Lo scorso settembre eBay aveva deciso di protestare contro la webtax spiegando di non essere un soggetto venditore, ma che la tassazione avrebbe dovuto riguardare i venditori professionali che operano online. Infatti eBay, come piattaforma, non vende nulla direttamente. Il testo della petizione recitava: “Noi sottoscritti, chiediamo all’Unione Europea di rivedere i propri propositi di riforma dell’IVA e di adottare le seguenti misure a protezione delle piccole imprese e dei consumatori europei: 1) Rinunciare all’introduzione di nuove imposte sulle vendite in area UE e sostenere le piccole imprese europee favorendo soglie IVA più elevate e armonizzate per le vendite a distanza. 2) Contribuire a contenere i prezzi mantenendo le attuali norme per le importazioni di valore esiguo da paesi non UE. 3) Ridurre il peso della burocrazia introducendo un database di riferimento per le piccole imprese europee, che faciliti loro l’individuazione dell’aliquota IVA corretta per i singoli prodotti nei vari paesi.

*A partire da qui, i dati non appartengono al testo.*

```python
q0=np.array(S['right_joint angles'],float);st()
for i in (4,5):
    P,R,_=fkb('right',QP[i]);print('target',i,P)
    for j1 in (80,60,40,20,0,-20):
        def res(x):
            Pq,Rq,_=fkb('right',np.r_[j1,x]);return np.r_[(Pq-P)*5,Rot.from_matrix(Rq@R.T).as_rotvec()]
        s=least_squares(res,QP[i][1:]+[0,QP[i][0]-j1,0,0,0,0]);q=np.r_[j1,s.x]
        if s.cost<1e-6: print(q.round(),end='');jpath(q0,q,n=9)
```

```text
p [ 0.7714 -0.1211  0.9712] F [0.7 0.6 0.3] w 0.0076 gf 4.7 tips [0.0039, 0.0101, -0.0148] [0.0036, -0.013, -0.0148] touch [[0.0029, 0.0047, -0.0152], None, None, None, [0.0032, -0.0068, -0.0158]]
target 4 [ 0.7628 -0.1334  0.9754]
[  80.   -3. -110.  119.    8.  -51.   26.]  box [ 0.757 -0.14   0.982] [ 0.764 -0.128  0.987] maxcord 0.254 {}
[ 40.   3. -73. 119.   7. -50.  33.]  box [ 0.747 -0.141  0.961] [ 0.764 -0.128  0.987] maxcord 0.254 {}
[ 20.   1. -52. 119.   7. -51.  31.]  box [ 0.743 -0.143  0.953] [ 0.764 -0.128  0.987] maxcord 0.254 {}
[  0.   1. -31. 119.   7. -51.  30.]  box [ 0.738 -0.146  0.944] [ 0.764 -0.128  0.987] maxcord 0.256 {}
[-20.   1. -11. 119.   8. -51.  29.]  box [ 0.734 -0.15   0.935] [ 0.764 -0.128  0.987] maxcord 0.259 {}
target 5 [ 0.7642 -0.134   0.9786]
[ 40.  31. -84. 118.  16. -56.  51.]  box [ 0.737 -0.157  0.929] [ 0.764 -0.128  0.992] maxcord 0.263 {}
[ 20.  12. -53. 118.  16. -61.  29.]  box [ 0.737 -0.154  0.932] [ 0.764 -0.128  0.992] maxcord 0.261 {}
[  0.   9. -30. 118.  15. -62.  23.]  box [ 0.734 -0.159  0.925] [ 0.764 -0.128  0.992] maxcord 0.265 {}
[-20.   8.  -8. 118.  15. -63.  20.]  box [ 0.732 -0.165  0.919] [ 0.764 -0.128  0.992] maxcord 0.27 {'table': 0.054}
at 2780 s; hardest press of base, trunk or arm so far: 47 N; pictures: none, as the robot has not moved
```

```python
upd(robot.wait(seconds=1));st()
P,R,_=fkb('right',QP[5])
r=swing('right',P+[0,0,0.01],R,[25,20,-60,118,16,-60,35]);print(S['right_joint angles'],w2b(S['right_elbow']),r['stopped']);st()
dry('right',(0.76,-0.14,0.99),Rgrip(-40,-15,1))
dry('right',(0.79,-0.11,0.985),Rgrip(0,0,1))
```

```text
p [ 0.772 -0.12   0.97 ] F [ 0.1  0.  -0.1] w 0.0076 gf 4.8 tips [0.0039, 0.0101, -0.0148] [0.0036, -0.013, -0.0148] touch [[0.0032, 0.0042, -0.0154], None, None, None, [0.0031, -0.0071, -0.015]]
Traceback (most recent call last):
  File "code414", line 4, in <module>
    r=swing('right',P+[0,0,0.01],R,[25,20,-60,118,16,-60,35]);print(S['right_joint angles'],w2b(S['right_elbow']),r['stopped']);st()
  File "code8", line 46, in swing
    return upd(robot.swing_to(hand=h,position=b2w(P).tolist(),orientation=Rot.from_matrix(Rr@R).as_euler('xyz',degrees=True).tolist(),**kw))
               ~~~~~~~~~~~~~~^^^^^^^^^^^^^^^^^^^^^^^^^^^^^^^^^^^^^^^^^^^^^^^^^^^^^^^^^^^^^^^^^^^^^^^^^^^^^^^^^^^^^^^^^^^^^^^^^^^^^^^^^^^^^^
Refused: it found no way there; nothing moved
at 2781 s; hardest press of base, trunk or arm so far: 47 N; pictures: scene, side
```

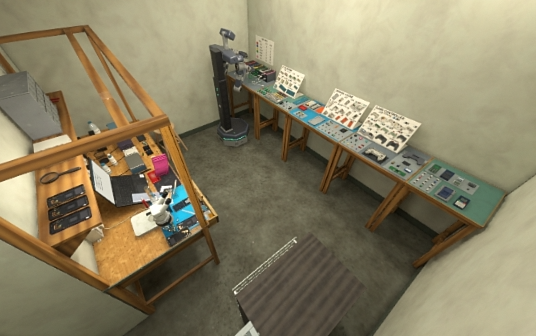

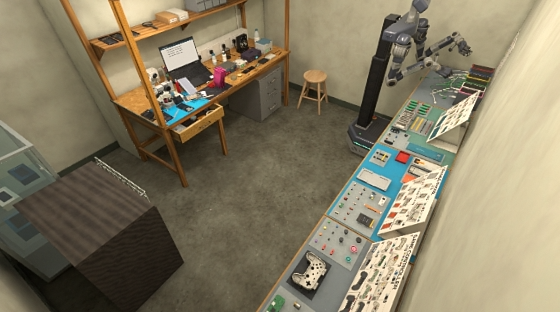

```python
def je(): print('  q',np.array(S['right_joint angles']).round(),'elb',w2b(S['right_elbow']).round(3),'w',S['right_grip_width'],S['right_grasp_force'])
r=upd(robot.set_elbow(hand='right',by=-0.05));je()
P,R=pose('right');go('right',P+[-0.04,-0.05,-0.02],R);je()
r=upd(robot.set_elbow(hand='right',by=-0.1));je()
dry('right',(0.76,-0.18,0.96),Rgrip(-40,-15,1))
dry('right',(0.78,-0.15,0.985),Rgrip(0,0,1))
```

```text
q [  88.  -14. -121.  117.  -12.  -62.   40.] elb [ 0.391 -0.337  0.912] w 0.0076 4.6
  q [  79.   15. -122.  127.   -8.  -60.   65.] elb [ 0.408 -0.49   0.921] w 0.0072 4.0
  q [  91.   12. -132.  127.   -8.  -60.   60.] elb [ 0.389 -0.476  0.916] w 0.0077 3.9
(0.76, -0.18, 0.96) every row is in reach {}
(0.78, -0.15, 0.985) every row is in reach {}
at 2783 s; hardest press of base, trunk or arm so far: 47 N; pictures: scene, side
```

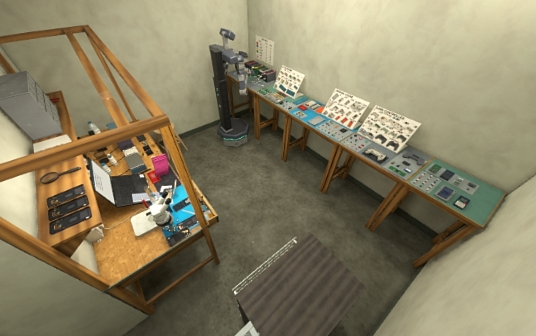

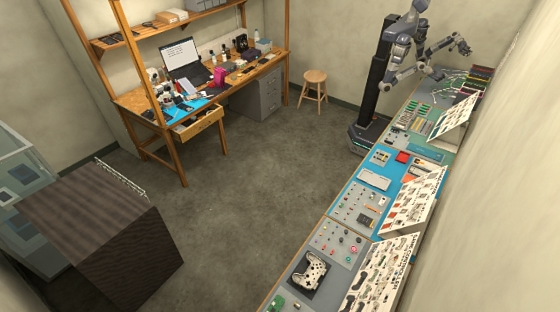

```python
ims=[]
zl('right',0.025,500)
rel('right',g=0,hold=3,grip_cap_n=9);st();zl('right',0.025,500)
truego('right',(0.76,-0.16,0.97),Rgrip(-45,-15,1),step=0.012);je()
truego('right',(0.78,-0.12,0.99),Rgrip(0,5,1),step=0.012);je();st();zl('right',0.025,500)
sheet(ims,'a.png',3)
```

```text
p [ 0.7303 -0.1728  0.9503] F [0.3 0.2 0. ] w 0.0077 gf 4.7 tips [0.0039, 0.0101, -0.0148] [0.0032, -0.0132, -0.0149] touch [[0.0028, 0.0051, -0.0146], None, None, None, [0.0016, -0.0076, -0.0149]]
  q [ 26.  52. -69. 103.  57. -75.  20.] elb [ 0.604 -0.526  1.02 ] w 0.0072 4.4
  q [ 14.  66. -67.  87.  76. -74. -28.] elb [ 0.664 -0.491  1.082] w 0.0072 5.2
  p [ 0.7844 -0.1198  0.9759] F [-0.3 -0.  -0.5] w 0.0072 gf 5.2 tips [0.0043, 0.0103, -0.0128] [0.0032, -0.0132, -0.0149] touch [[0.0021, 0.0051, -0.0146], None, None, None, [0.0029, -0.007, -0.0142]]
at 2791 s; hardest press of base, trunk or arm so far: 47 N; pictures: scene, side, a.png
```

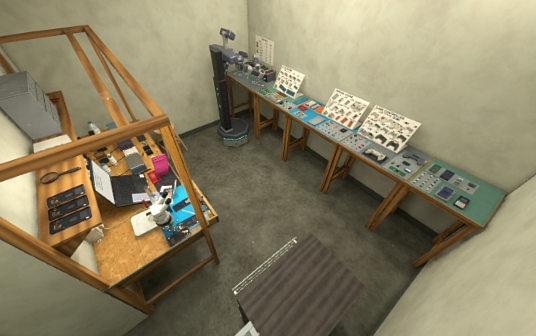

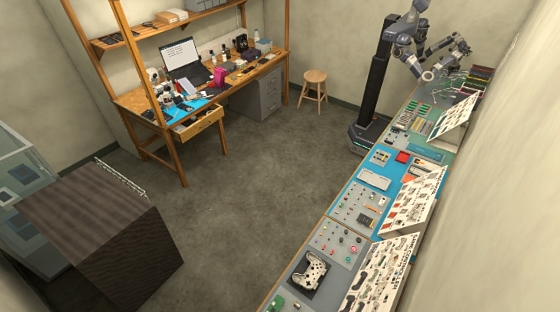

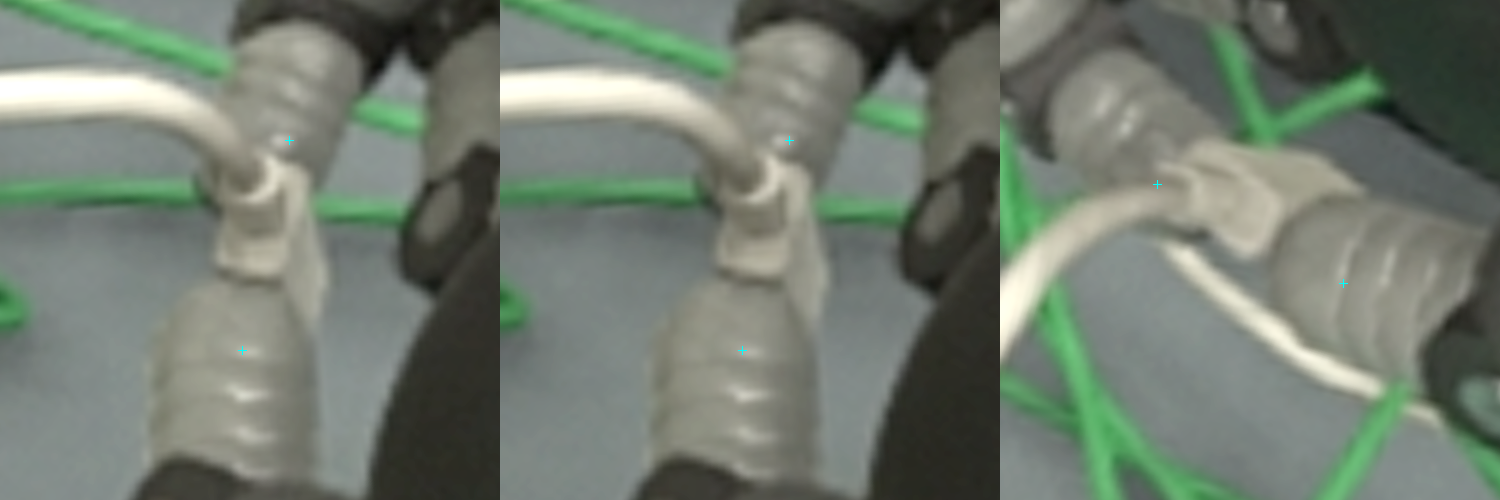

Web tax: Amazon, Airbnb e le altre

Dopo l’introduzione della tassa sugli affitti Airbnb e in attesa della web tax europea, si accelera con l’emendamento alla legge italiana per contrastare l’evasione fiscale tipica delle transazioni online, intese come commercio elettronico diretto o indiretto che sfuggono al regime di tassazione dei Paesi dove vengono fruiti i beni o i servizi venduti e sui quali si producono ricavi. A noi non resta che ricordare i numeri dei bilanci ufficiali: le prime cinque imprese digitali per capitalizzazione, e cioè Amazon, Google, Apple, Microsoft e Facebook, sono anche le cinque più grandi imprese del mondo per valore. Realizzano il 60% delle vendite e dei profitti fuori dagli Stati Uniti, lasciandovi solo il 10% delle tasse pagate. L’esigenza resta quella di non consentire che società estere non paghino le tasse nei Paesi dove operano, ma in quelli dove hanno la sede legale che, molto spesso, hanno un’imposizione fiscale molto più bassa di quella dei Paesi membri dell’Unione europea.